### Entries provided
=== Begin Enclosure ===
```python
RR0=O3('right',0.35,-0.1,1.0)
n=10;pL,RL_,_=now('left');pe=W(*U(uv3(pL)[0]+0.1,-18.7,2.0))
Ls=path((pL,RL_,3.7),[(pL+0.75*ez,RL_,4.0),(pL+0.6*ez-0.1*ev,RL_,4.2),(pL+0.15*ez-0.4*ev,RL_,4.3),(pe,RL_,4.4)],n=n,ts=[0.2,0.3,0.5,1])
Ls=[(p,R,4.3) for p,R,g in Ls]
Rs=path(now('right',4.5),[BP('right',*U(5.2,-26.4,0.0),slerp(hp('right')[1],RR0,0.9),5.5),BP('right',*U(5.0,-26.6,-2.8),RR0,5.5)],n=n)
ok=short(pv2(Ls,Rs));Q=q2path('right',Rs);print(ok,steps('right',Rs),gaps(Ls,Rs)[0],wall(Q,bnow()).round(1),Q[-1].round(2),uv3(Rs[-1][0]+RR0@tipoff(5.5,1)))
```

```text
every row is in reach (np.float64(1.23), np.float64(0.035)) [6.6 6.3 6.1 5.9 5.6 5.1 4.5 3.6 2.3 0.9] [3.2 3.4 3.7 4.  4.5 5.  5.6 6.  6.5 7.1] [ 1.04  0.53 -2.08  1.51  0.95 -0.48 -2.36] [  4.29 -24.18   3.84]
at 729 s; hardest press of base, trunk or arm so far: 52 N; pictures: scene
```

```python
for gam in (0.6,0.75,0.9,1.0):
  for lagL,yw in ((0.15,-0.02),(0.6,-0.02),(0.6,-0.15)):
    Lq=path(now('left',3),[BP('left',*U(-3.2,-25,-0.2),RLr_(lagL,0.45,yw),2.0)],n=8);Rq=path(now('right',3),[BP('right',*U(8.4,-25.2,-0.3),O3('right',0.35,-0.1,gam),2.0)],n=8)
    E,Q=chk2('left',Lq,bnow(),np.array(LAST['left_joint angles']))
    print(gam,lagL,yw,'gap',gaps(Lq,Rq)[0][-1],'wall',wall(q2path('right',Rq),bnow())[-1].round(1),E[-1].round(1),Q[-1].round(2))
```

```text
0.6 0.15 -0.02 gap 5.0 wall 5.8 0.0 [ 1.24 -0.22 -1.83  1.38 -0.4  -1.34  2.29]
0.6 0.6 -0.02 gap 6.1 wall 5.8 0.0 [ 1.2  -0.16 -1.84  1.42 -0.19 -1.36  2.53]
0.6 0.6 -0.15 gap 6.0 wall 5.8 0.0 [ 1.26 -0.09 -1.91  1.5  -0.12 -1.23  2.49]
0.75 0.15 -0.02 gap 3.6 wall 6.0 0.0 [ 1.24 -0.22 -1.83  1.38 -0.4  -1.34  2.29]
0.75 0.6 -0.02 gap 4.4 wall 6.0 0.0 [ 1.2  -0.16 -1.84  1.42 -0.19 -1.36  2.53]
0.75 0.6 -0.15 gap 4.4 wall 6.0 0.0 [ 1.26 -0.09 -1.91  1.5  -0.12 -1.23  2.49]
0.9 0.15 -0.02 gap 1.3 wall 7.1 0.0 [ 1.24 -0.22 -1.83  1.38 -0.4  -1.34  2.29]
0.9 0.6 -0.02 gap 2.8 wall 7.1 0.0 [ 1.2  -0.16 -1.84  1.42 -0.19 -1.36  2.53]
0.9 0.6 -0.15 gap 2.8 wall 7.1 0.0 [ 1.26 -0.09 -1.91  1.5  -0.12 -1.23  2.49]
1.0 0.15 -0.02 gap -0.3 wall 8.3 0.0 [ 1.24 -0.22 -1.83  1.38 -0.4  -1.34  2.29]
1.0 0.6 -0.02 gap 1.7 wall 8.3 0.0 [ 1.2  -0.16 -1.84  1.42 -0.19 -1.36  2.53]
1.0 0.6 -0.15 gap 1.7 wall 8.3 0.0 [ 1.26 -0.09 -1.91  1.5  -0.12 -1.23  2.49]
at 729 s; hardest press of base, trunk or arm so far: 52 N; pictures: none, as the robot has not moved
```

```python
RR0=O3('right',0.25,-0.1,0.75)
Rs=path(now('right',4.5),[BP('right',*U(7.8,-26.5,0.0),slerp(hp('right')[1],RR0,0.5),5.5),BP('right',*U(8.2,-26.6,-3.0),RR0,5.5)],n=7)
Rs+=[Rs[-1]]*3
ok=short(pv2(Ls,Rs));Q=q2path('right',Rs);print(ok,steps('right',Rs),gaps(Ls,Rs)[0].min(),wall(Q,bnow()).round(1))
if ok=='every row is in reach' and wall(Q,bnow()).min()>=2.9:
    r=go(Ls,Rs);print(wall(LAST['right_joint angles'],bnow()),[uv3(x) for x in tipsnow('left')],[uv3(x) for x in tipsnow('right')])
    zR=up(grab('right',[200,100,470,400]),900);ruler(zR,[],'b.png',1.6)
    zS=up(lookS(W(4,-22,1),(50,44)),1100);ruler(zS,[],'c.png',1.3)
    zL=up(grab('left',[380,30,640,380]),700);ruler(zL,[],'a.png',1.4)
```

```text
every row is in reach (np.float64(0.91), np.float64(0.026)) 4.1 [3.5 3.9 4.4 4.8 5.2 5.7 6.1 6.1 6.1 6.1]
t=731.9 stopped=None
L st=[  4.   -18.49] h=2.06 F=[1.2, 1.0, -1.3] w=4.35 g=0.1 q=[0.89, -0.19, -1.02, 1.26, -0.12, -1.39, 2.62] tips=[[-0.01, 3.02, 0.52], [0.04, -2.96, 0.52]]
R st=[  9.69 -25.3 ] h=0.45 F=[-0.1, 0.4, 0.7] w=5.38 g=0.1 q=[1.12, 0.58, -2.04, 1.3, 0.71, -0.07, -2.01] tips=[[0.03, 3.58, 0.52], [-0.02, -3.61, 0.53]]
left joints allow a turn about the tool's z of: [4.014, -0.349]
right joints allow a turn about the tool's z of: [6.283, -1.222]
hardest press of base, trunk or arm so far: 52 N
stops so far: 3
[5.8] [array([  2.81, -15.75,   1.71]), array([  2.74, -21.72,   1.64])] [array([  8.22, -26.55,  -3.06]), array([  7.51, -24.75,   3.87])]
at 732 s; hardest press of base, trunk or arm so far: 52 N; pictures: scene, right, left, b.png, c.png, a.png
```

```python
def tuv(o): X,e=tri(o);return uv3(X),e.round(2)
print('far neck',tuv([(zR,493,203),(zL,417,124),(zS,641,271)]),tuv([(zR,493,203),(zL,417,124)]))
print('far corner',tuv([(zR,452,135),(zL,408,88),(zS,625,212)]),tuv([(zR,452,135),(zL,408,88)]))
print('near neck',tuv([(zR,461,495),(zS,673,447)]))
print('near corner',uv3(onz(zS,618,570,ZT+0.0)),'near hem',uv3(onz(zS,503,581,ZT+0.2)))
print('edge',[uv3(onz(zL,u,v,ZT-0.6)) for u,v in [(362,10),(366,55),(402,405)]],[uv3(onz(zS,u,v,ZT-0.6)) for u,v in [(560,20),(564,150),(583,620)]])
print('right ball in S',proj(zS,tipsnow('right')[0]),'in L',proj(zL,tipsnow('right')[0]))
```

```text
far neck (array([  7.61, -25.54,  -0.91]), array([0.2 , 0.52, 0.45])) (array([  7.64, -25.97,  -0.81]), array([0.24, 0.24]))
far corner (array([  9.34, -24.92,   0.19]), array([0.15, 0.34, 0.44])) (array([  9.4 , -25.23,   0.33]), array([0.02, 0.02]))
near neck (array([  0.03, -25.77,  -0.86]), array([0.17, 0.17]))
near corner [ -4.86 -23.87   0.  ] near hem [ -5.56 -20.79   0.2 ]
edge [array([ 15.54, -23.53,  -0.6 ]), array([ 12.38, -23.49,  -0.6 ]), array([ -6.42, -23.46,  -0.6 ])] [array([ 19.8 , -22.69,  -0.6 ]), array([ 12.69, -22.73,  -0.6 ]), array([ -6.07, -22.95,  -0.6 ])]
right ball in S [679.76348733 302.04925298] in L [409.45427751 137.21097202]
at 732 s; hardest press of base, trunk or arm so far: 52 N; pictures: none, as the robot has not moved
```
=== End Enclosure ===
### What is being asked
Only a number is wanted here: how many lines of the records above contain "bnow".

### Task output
6